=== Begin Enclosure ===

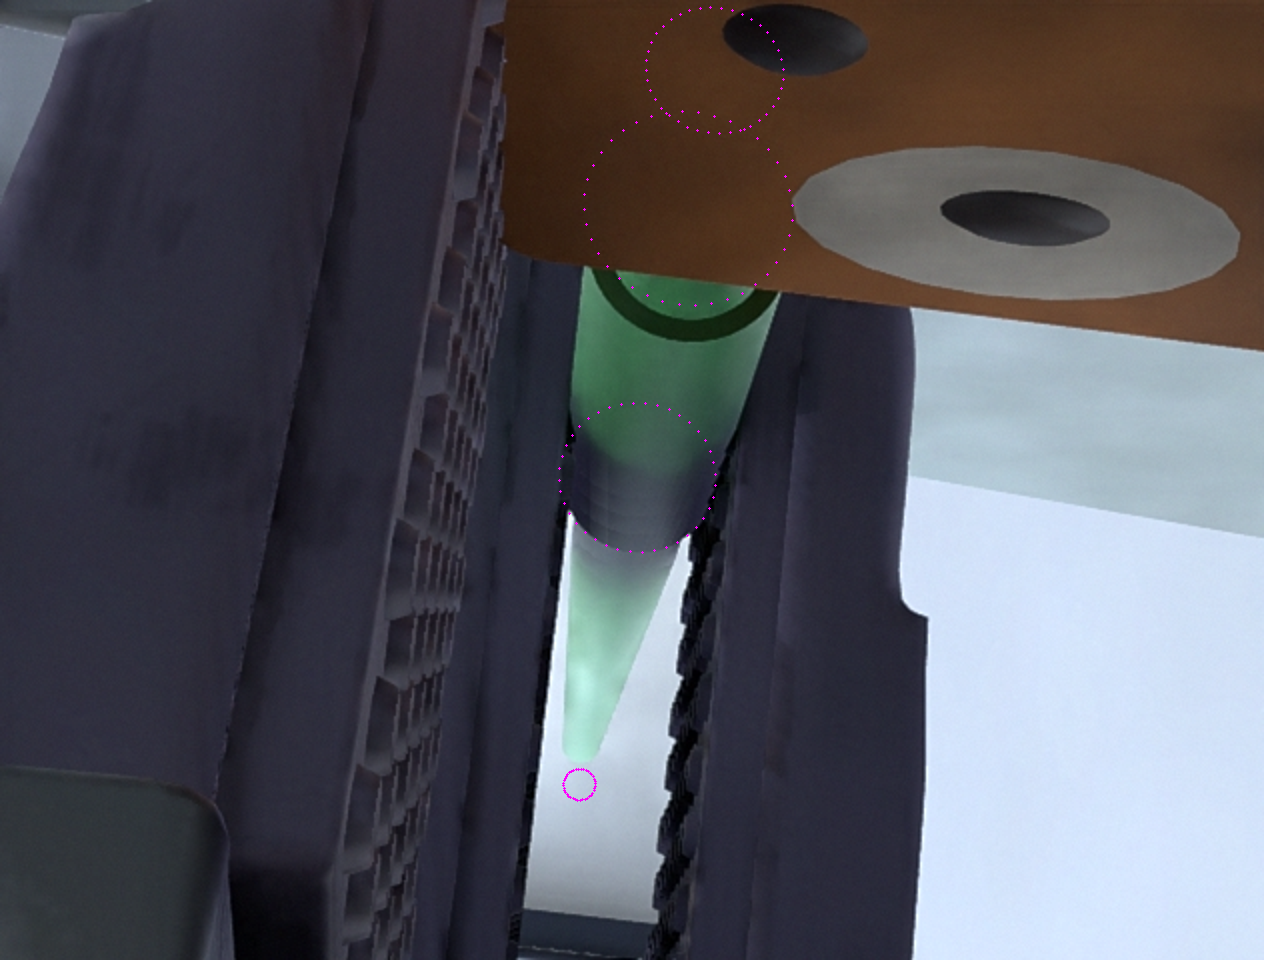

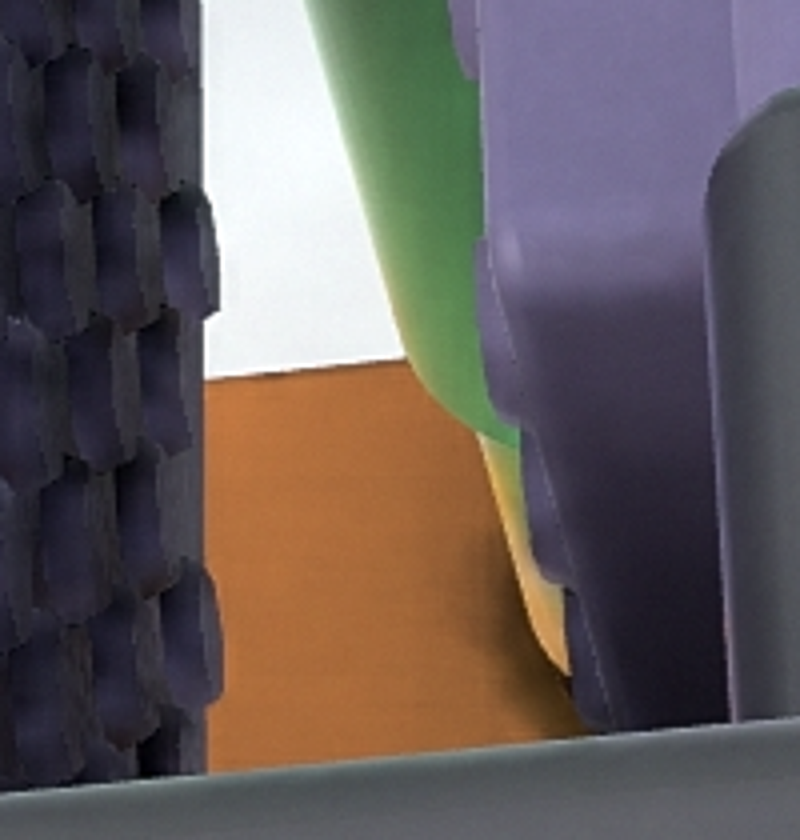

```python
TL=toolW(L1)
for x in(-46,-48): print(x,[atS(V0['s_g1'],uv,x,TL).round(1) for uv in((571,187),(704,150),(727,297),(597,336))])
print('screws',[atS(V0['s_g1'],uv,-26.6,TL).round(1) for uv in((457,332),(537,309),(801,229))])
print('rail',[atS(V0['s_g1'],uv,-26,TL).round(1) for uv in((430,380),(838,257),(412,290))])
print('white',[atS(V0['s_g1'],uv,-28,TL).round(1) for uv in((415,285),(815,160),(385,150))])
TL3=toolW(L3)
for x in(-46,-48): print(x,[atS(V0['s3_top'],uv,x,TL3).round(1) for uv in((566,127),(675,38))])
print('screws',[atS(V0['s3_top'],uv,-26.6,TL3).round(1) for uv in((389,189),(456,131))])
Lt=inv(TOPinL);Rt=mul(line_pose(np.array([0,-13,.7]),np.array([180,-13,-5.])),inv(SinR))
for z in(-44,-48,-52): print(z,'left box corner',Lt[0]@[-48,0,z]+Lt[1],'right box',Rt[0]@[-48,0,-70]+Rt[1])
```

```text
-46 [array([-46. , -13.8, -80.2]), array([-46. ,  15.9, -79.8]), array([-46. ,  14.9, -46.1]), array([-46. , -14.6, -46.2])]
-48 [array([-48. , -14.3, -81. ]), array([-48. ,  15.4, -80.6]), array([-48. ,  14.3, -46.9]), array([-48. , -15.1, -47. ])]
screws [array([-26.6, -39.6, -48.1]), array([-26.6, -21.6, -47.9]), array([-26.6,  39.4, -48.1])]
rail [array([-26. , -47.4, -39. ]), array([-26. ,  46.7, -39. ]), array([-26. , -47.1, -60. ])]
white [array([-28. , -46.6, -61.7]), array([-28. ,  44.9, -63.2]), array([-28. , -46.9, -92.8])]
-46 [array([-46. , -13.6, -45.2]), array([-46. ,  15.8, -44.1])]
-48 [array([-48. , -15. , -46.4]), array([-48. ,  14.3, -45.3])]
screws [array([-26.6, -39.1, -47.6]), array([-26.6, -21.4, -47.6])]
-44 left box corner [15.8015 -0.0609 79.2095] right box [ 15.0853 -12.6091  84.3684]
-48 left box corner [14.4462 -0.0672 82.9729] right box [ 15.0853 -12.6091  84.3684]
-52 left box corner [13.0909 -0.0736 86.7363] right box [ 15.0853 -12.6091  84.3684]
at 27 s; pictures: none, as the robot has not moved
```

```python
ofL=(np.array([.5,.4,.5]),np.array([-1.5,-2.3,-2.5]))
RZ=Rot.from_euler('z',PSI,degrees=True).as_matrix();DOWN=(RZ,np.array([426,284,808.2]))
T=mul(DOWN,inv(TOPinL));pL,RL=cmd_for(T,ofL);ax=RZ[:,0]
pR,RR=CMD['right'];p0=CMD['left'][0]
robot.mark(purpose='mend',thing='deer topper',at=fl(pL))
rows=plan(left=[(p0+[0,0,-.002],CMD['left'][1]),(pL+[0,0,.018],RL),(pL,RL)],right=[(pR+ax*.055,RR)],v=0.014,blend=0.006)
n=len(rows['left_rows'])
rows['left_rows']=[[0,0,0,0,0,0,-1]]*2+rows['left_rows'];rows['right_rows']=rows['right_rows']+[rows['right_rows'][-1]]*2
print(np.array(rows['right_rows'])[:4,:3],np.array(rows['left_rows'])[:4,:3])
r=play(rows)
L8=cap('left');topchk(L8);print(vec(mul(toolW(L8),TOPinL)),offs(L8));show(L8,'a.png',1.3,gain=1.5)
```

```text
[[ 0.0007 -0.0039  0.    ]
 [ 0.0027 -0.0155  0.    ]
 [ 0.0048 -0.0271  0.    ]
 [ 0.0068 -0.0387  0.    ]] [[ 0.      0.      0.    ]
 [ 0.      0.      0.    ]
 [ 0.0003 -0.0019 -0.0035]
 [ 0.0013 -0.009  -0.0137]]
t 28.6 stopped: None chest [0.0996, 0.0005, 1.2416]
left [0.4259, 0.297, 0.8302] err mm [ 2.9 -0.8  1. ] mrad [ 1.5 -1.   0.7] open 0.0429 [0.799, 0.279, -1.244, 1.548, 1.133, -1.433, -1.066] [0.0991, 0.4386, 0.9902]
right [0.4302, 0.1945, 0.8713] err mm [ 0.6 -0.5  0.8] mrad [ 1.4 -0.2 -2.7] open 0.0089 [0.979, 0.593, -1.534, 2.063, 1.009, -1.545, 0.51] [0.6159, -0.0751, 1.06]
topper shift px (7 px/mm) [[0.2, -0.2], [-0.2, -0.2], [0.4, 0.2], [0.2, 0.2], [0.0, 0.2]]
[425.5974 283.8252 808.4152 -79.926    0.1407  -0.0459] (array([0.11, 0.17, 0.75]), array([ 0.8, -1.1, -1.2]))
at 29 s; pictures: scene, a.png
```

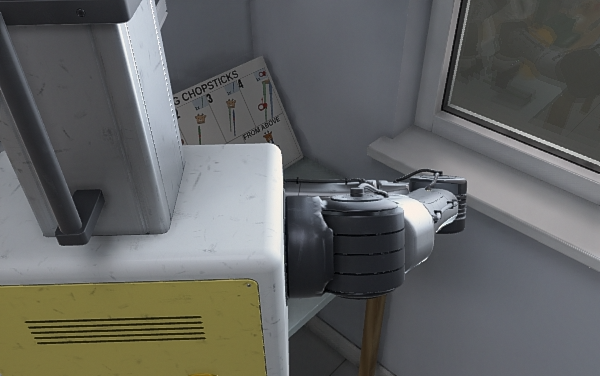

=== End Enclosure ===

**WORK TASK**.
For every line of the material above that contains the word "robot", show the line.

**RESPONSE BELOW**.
at 27 s; pictures: none, as the robot has not moved
robot.mark(purpose='mend',thing='deer topper',at=fl(pL))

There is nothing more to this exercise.